Vector traits method appended by this library (由本库追加的向量特性方法)

Types: Vector, Vector128, Vector256 .

Methods of INumber (数字性接口的方法)

Summary (概要):

  • Provides the vector methods of clamp (提供限制的向量方法): YClamp .
  • Provides the vector methods of check sign (提供符号判断的向量方法): YCopySign, YSign, YSignFloat .
  • Provides the vector methods of clamp (提供限制的向量方法): YMaxNumber, YMinNumber .

List (列表):

  • YClamp: Computes the numerical clamp of each element in a vector (计算向量中每个元素的数值限制).
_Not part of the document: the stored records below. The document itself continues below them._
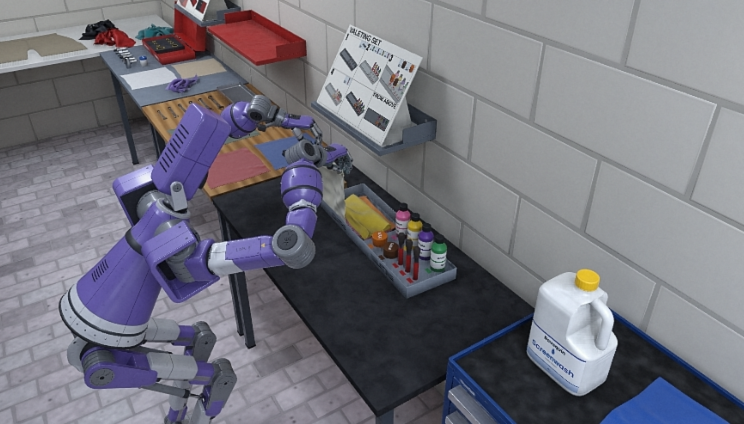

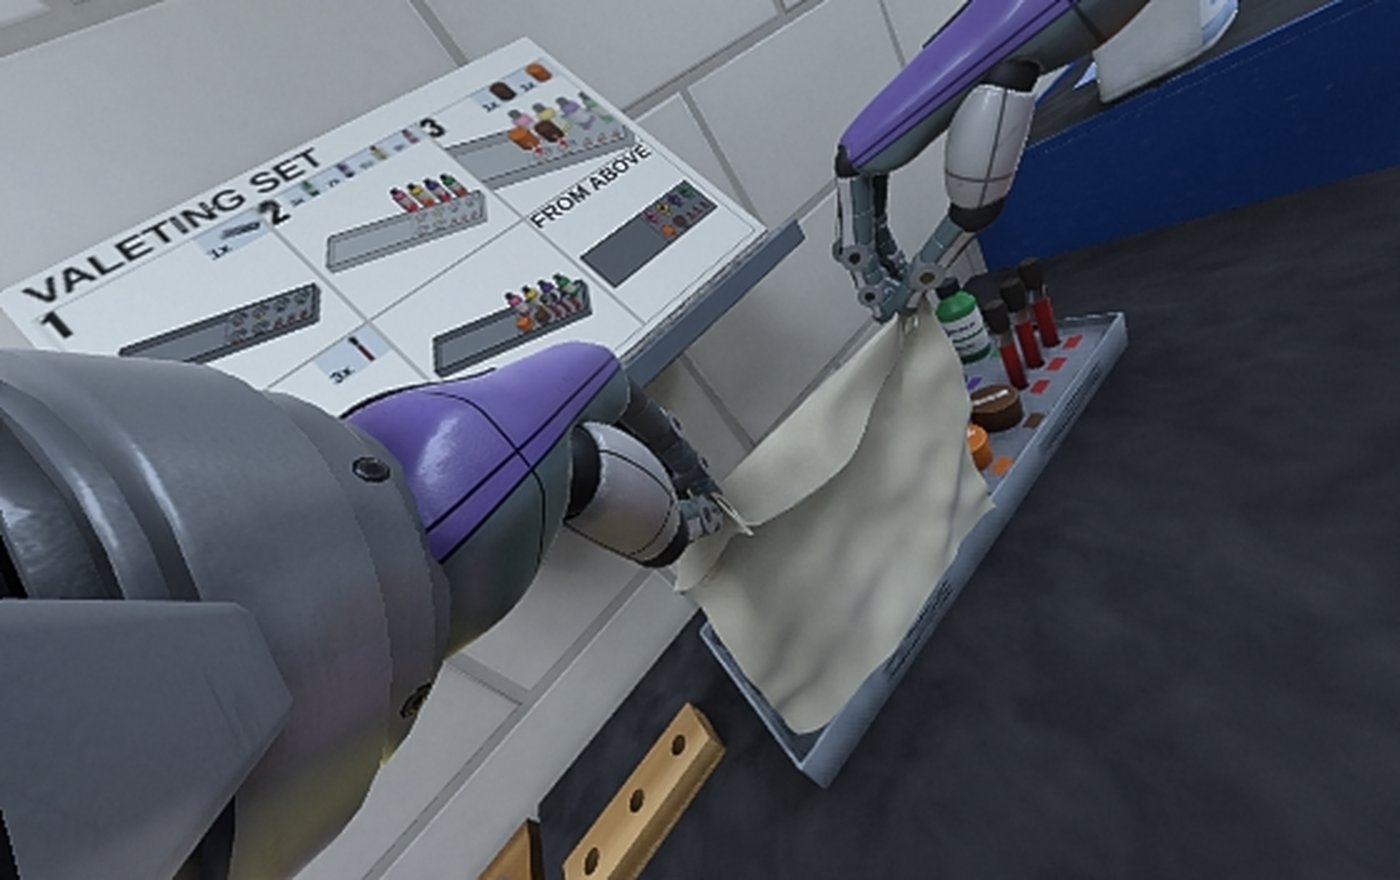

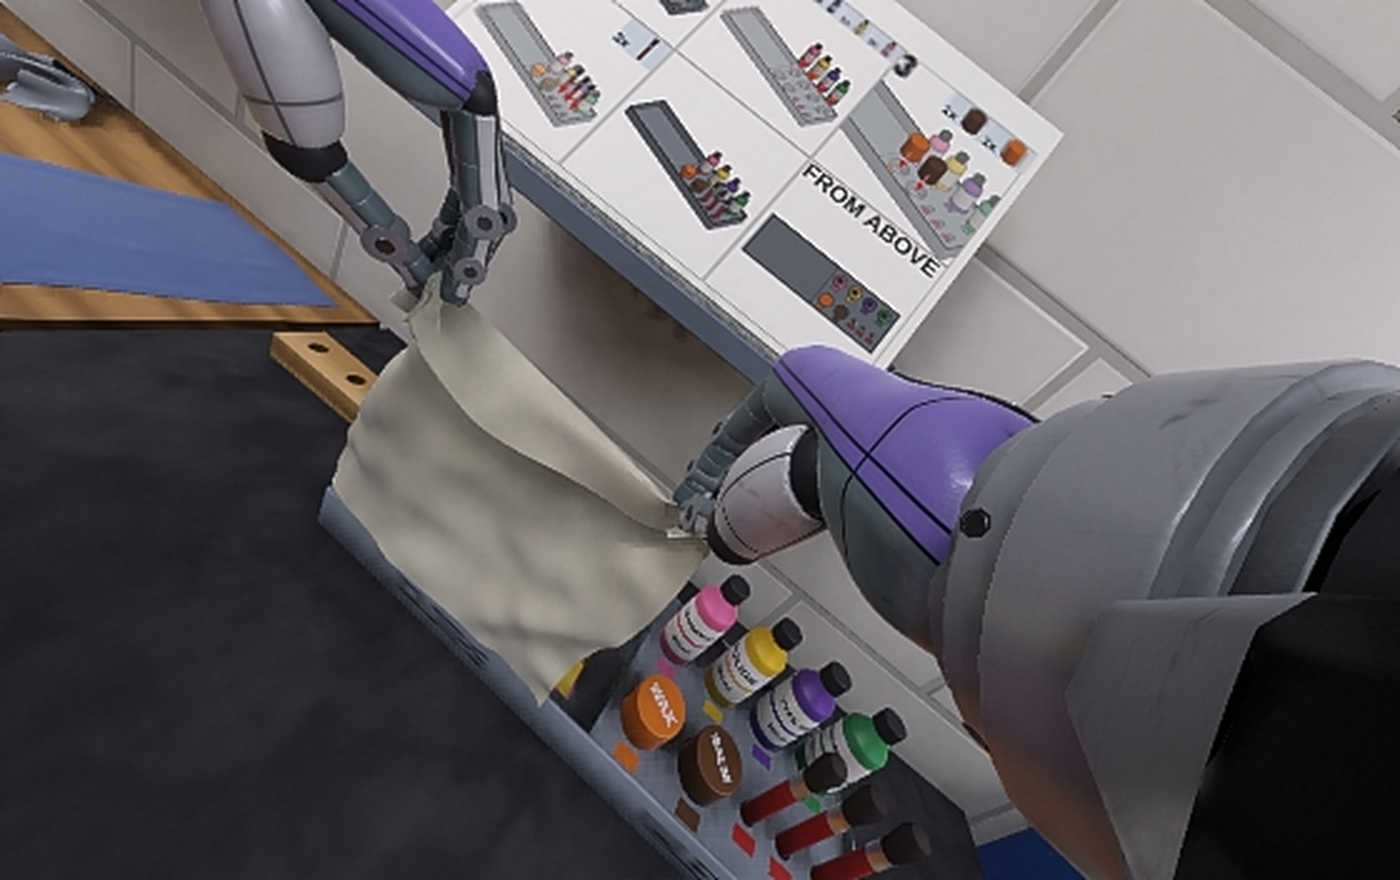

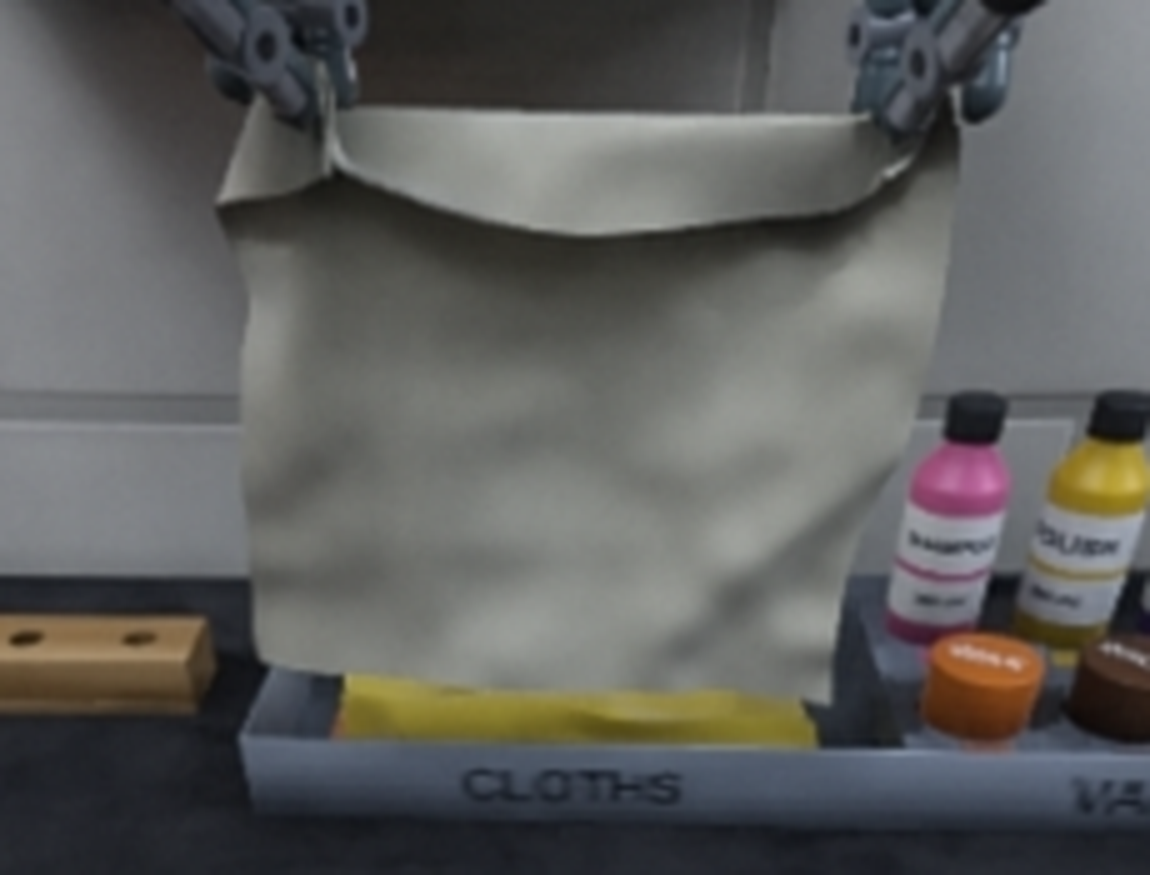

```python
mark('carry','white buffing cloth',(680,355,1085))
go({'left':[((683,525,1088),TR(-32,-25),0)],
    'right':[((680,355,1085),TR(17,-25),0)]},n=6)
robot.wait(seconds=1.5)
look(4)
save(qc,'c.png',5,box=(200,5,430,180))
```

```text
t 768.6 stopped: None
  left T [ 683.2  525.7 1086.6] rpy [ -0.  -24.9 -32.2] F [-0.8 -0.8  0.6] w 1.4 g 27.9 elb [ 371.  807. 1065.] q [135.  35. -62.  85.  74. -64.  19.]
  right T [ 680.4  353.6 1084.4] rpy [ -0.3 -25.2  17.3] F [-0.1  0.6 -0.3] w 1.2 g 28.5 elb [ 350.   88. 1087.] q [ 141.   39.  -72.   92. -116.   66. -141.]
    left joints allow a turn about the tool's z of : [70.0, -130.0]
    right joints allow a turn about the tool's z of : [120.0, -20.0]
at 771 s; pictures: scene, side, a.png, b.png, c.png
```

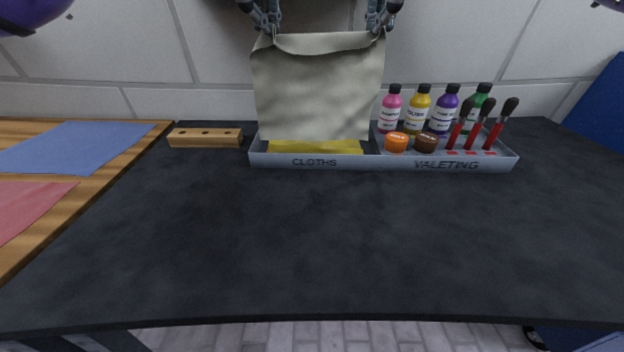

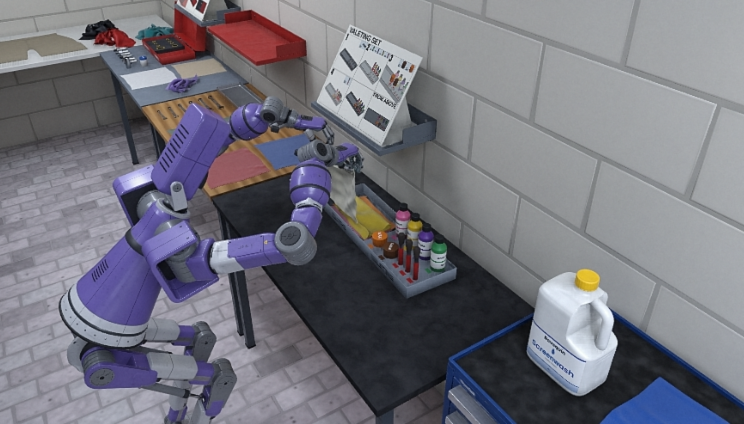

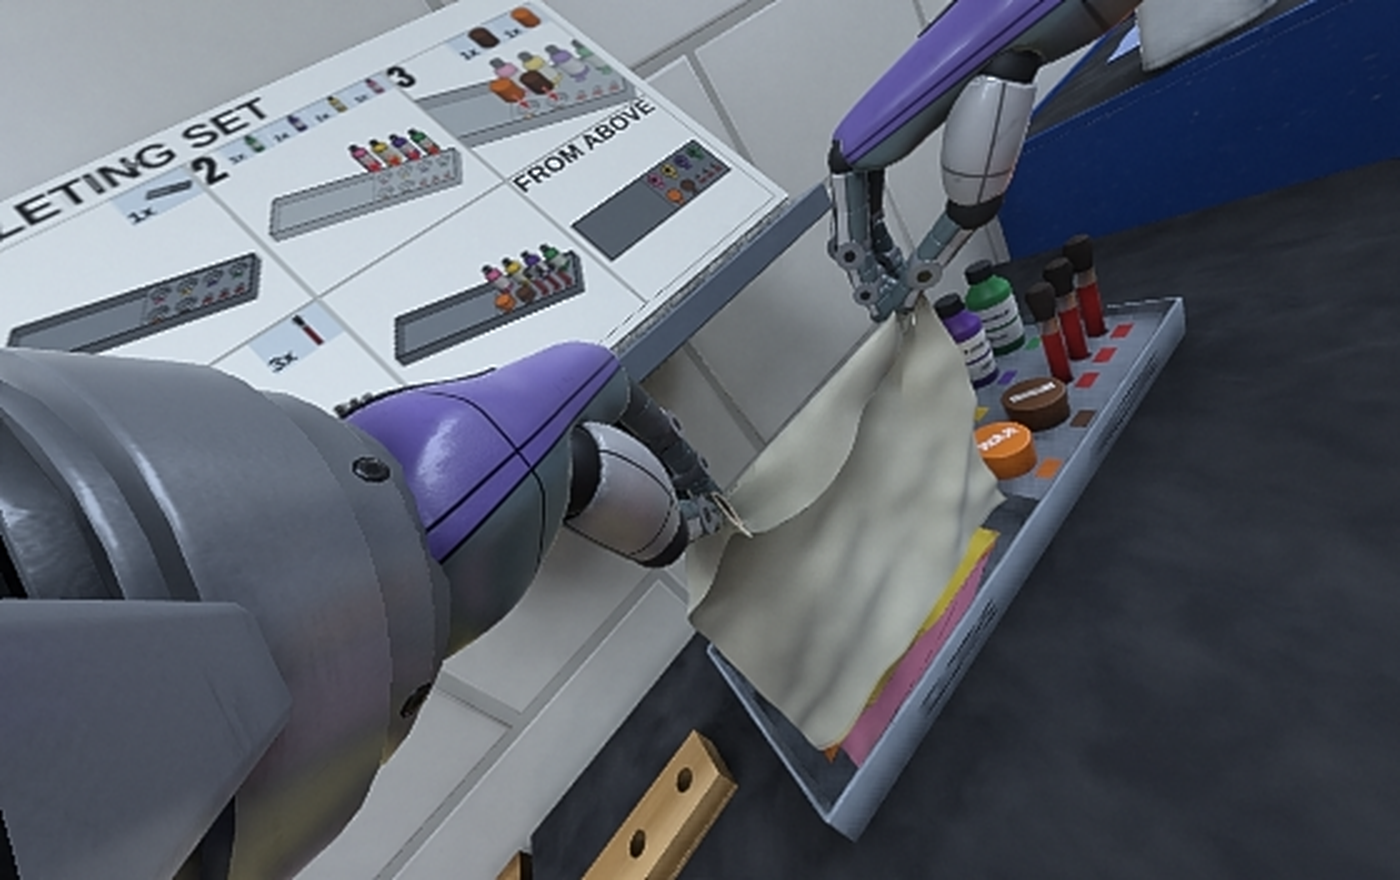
Mnemonic: rt[i] := clamp(value[i], amin[i], amax[i]) = min(max(amin[i], value[i]), amax[i]) .
  • YCopySign: Copies the sign of a value to the sign of another value (将一个值的符号复制到另一个值). Mnemonic: rt[i] := copySign(value[i], sign[i]).
  • YMaxNumber: Computes the maximum number of two vectors on a per-element basis (在每个元素的基础上计算两个向量的最大数值). The maxNumber method matches the IEEE 754:2019 maximumNumber function. This requires NaN inputs to not be propagated back to the caller and for -0.0 to be treated as less than +0.0 (maxNumber方法与 IEEE 754:2019 maximumNumber 函数匹配。 这要求 NaN 输入不传播回调用方,且 -0.0 被视为小于 +0.0). Mnemonic: `rt[i] := maxNumber(left[i], right[i]).
  • YMinNumber: Computes the minimum number of two vectors on a per-element basis (在每个元素的基础上计算两个向量的最小数值). The minNumber method matches the IEEE 754:2019 minimumNumber function. This requires NaN inputs to not be propagated back to the caller and for -0.0 to be treated as less than +0.0 (minNumber方法与 IEEE 754:2019 minimumNumber 函数匹配。 这要求 NaN 输入不传播回调用方,且 -0.0 被视为小于 +0.0). Mnemonic: `rt[i] := minNumber(left[i], right[i]).
  • YSign: Determine the sign of each element (判断各个元素的符号). Mnemonic: rt[i] := sign(value[i]).
  • YSignFloat: Determine the sign of each element and returns a floating point number (判断各个元素的符号并返回浮点数). Mnemonic: rt[i] := signFloat(value[i]).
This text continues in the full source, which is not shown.